Rejection of Negative Bases; Bug or Deliberate Design?

I just switched some code over from tgmath.h to SwiftNumerics.

When doing so, I was surprised by a cascade of test failures that could all be traced back to pow(Self, Self)’s outright rejection of all negative bases:

XCTAssertEqual(pow(-3.0, 2.0), 9) // Failure: .nan

But looking at the source code, I cannot really tell if it is an accident or a deliberate design decision, because (1) the rejection is explicit and (2) there is a separate function for integral exponents. The source looks like this:

@_transparent public static func pow(_ x: Float, _ y: Float) -> Float {
  guard x >= 0 else { return .nan } // [1]
  return libm_powf(x, y)
}

@_transparent public static func pow(_ x: Float, _ n: Int) -> Float { // [2]
  // [...]
}

I worked around it on the client side by wrapping it like this:

@inlinable public static func ↑ (base: Self, exponent: Self) -> Self {
  if base >= 0 {  // SwiftNumerics refuses to do negatives.
    return Self.pow(base, exponent)
  } else if let integer = Int(exactly: exponent) {
    return Self.pow(base, integer)
  } else {
    // Allow SwiftNumerics to decide on the error:
    return Self.pow(base, exponent)
  }
}

So now I’m basically asking if a pull request to change it to the following would be welcome, or if it is intentionally not supposed to work that way for some reason:

@_transparent public static func pow(_ x: Float, _ y: Float) -> Float {
  guard x >= 0 else {
    guard let integer = Int(exactly: y) { return .nan }
    return pow(x, integer)
  }
  return libm_powf(x, y)
}

@scanon

Deliberate.

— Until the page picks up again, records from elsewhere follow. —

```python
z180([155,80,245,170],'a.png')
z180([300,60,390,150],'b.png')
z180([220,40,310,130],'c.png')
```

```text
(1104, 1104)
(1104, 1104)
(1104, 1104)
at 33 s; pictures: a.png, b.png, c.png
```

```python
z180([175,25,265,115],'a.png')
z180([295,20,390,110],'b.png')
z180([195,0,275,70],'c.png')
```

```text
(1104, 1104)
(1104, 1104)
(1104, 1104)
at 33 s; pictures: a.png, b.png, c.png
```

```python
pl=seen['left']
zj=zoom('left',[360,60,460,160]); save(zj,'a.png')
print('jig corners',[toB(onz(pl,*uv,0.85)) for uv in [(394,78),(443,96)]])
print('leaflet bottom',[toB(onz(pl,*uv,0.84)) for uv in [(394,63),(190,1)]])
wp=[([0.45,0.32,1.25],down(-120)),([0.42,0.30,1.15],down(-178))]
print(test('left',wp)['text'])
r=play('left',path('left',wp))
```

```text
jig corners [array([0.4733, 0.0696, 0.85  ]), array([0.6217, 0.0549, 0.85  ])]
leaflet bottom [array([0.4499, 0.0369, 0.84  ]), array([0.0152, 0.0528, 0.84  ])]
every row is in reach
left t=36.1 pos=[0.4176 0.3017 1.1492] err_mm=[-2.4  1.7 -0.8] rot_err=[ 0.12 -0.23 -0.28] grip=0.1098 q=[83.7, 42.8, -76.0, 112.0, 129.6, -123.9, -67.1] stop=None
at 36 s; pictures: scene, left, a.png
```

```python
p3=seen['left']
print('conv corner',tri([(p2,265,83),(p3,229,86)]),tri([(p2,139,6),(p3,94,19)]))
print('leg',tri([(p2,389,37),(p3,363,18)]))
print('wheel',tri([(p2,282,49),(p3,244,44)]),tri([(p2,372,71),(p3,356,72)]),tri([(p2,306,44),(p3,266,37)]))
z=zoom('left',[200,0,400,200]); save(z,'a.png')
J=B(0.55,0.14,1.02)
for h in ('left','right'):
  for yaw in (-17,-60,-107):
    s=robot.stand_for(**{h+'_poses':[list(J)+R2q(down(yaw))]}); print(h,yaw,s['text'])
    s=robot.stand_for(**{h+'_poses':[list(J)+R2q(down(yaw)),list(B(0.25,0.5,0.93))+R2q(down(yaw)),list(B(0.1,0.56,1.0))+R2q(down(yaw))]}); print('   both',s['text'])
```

This is as proposed in SE-0246. There's some notes here.

2 Likes

Interesting. Seems reasonable.


Since my wrapper needs to successfully handle everything the C function had in the past, this comment of yours scared me:

What is pow(-243, 0.2) ?

I had written the workaround based on the guard and the API and had neglected to put my math hat on. Your comment made me realize even the workaround didn’t actually handle everything in the mathematical definition. Not knowing knowing exactly what the semantics of the C function were, I was suddenly worried I’d broken more things without realizing it.

So for anyone else who stumbles across this and also wonders what other differences might be hiding in wait, I found this in the C documentation of pow:

For finite values of x < 0, and finite non‐integer values of y, a domain error shall occur and either a NaN (if representable), or an implementation‐defined value shall be returned.

That means that things like pow(-243, 0.2) never worked before—which I also verified with an experiment. So the above wrapper should be sufficient.

But I won’t be held liable if you stake your life on it. I was too lazy to thoroughly think through the entire long list of corner cases.

2 Likes

In C, pow operates on double, so 0.2 is not exactly representable, so this isn't an issue.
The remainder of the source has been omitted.